French drug maker Sanofi-Aventis (NYSE: SNY) agreed to acquire U.S. biotechnology company Genzyme (Nasdaq: GENZ) for $74.00 per share in cash or about $20.1 billion, plus extra payments linked to experimental multiple sclerosis drug Lemtrada.

The purchase of Genzyme would give Sanofi access to the growing market of rare diseases and also compensate for revenue losses as patents expire on some of its biggest-selling products.

The offer price represents a discount of 0.4 percent to Genzyme closing price of $74.30 on Tuesday.

This transaction will create a meaningful new growth platform for sanofi-aventis while expanding our footprint in biotechnology, said Sanofi chief executive Christopher Viehbacher.

Viehbacher said he expects the transaction to be accretive from year one, and the Contingent Value Right (CVR) structure rewards both Genzyme and sanofi-aventis shareholders, particularly if Lemtrada outperforms the market's current expectations.

Sanofi's agreement puts an end to nearly a nine-month battle between the companies after Genzyme had last year rejected Sanofi's $69 per share or $18.5 billion offer on grounds of undervaluation. Sanofi took the bid directly to shareholders in October and extended the offer until February 15.

Sanofi also announced on Wednesday that it has extended the current tender offer until March 16.

Sanofi expects the deal to add to its business net earnings per share in the first year following closing, and accretive in the range of euro 0.75 – euro 1.00 by 2013.

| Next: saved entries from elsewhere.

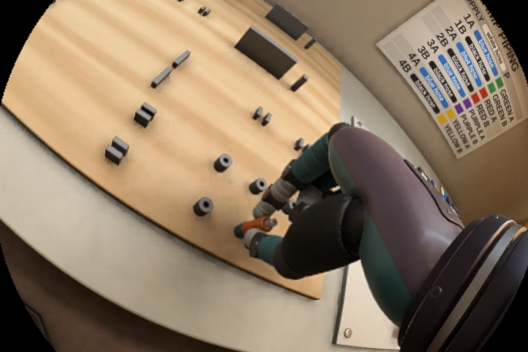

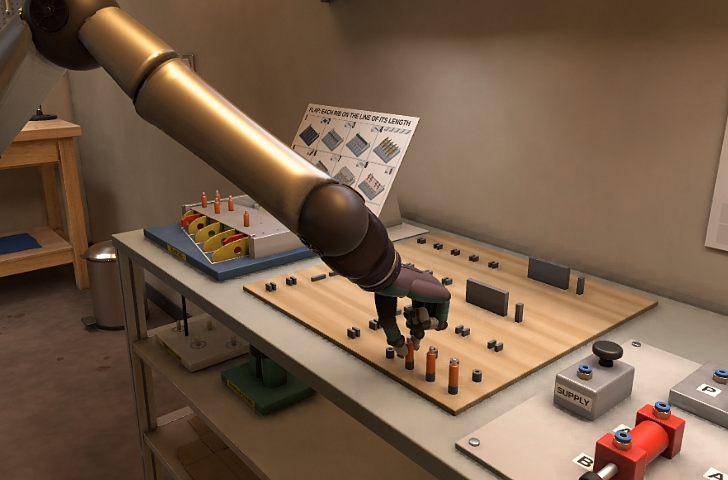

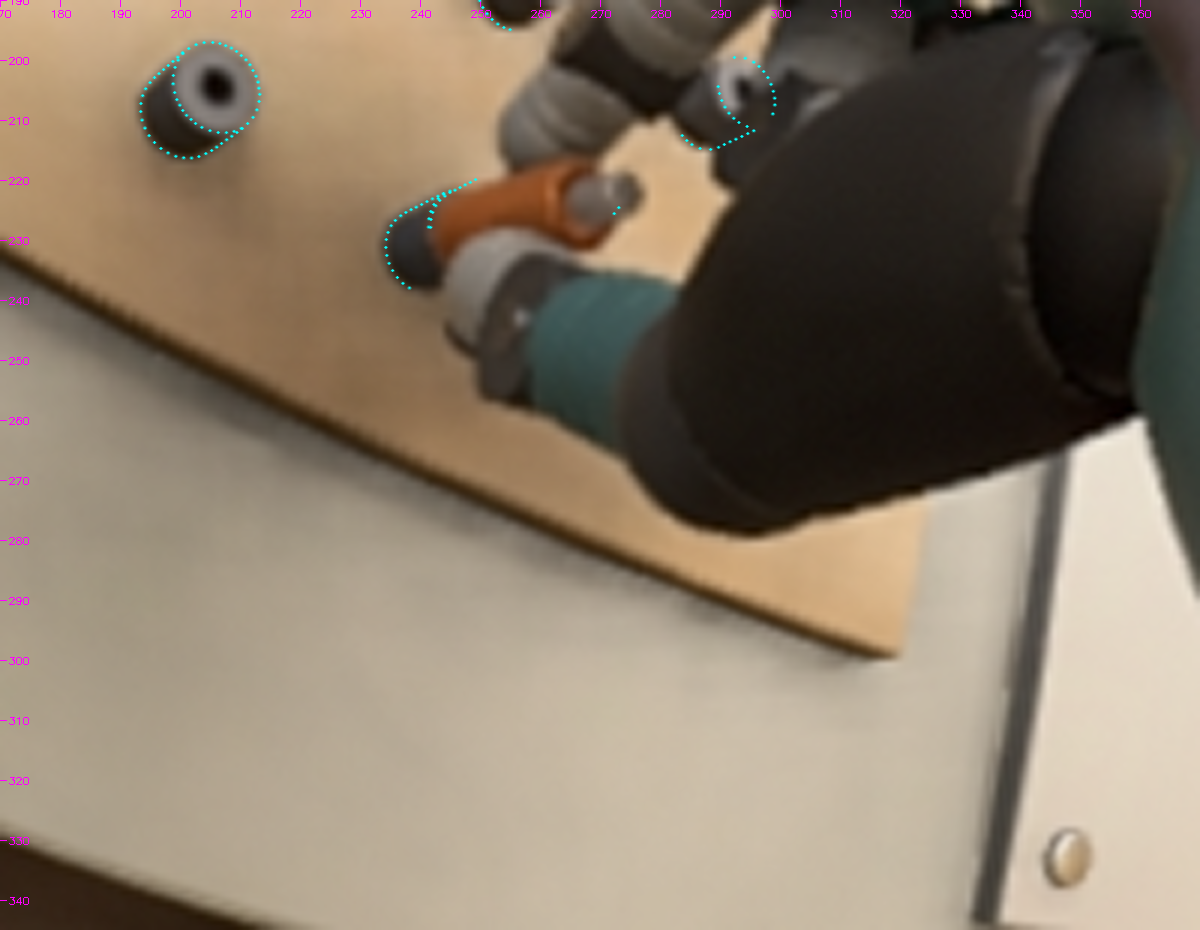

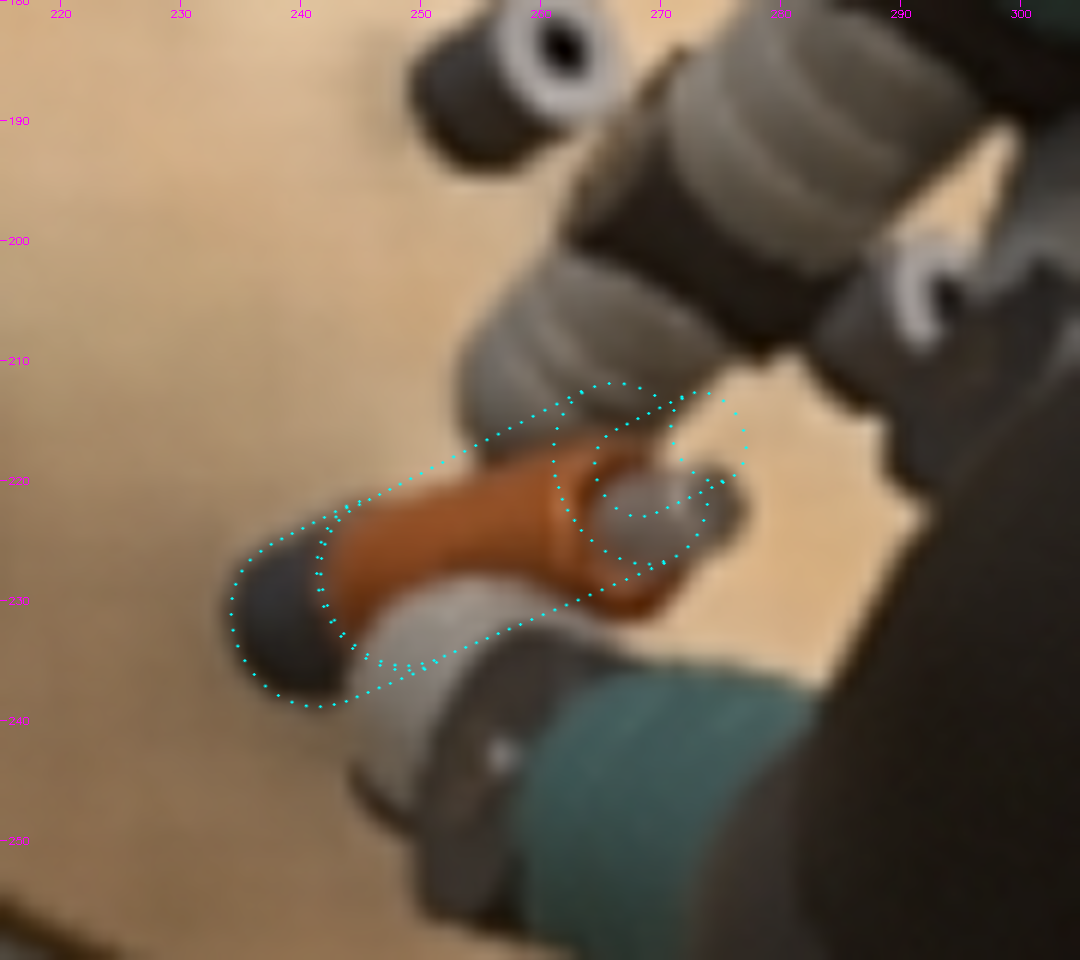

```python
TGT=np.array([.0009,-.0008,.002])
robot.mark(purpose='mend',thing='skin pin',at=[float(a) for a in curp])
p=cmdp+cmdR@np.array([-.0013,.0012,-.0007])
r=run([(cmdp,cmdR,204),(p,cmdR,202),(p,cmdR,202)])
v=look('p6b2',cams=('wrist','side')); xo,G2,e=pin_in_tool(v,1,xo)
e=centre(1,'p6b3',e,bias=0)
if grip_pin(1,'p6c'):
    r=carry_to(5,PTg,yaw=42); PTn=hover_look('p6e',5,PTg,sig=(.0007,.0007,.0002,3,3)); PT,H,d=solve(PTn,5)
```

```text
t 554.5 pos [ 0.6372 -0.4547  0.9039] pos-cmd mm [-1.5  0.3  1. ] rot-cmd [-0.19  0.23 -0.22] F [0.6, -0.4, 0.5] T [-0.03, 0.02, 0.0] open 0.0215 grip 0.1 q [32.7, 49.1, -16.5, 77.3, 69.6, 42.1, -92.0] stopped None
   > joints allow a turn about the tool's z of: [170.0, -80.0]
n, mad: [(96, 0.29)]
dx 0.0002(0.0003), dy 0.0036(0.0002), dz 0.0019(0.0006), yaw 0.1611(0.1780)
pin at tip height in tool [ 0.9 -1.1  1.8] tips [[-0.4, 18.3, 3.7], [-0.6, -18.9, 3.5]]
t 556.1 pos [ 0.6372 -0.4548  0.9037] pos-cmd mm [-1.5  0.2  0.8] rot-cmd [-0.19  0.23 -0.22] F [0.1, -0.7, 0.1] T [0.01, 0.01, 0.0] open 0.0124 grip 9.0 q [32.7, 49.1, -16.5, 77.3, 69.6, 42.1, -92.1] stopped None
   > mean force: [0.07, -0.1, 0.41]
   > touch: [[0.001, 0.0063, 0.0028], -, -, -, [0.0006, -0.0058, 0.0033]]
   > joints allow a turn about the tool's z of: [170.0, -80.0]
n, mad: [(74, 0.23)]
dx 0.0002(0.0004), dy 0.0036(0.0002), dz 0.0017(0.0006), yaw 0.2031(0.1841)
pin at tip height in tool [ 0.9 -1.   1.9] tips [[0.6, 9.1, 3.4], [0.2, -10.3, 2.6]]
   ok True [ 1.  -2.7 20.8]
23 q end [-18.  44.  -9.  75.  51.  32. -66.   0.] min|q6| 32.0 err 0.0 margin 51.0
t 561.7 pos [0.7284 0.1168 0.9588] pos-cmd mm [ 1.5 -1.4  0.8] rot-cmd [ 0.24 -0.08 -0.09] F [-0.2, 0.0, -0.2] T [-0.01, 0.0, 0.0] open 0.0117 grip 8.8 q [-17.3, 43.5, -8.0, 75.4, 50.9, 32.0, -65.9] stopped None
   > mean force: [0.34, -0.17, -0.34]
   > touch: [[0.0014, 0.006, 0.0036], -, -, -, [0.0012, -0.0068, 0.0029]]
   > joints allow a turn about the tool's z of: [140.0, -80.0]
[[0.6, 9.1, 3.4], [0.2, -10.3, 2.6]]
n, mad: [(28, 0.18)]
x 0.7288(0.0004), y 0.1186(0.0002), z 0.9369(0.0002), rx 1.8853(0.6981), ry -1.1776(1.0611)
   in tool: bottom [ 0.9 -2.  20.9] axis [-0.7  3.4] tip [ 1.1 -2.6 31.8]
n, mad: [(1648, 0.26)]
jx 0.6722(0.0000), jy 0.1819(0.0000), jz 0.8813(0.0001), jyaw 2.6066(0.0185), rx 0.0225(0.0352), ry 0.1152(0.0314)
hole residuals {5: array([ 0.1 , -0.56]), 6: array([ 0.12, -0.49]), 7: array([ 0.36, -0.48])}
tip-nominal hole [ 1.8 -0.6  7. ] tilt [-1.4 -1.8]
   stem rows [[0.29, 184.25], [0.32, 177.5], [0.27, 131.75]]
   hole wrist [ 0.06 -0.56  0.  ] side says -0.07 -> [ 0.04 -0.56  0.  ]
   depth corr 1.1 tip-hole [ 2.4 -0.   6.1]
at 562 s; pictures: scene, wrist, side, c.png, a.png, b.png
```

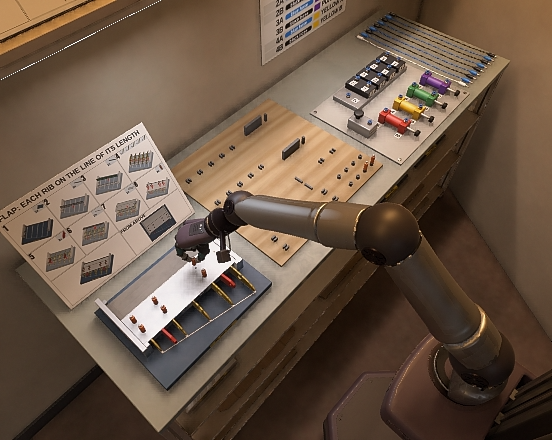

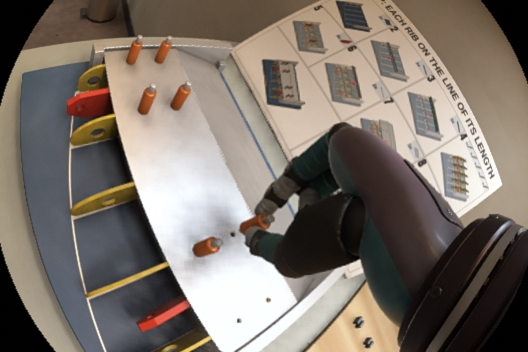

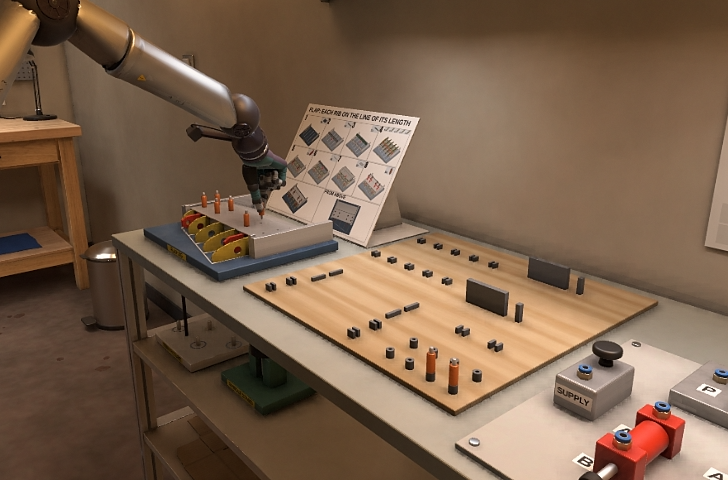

The two companies were engaged in discussions regarding a potential CVR for Lemtrada (alemtuzumab MS) with milestone payments based upon approval and certain sales thresholds. Although those talks have continued and have included commercial teams and executives of both the companies, significant differences remained on the potential CVR and the value of Sanofi's offer.

Viehbacher said the CVR structure served as an important value bridge between the two companies.

The CVR terminates on December 31, 2020 and entitles Genzyme’s stockholders to payments worth up to $14 in total, depending mainly on the performance of Lemtrada.

The transaction has already received anti-trust clearance from the European Commission and the United States Federal Trade Commission.

The acquisition would be the biggest industry takeover since Merck bought rival Schering-Plough for about $47 billion in November 2009, according to Bloomberg data.

The transaction is expected to close early in the second quarter of 2011.

ADR's of SNY ended Tuesday's regular trading at $34.49, up 1.92 percent.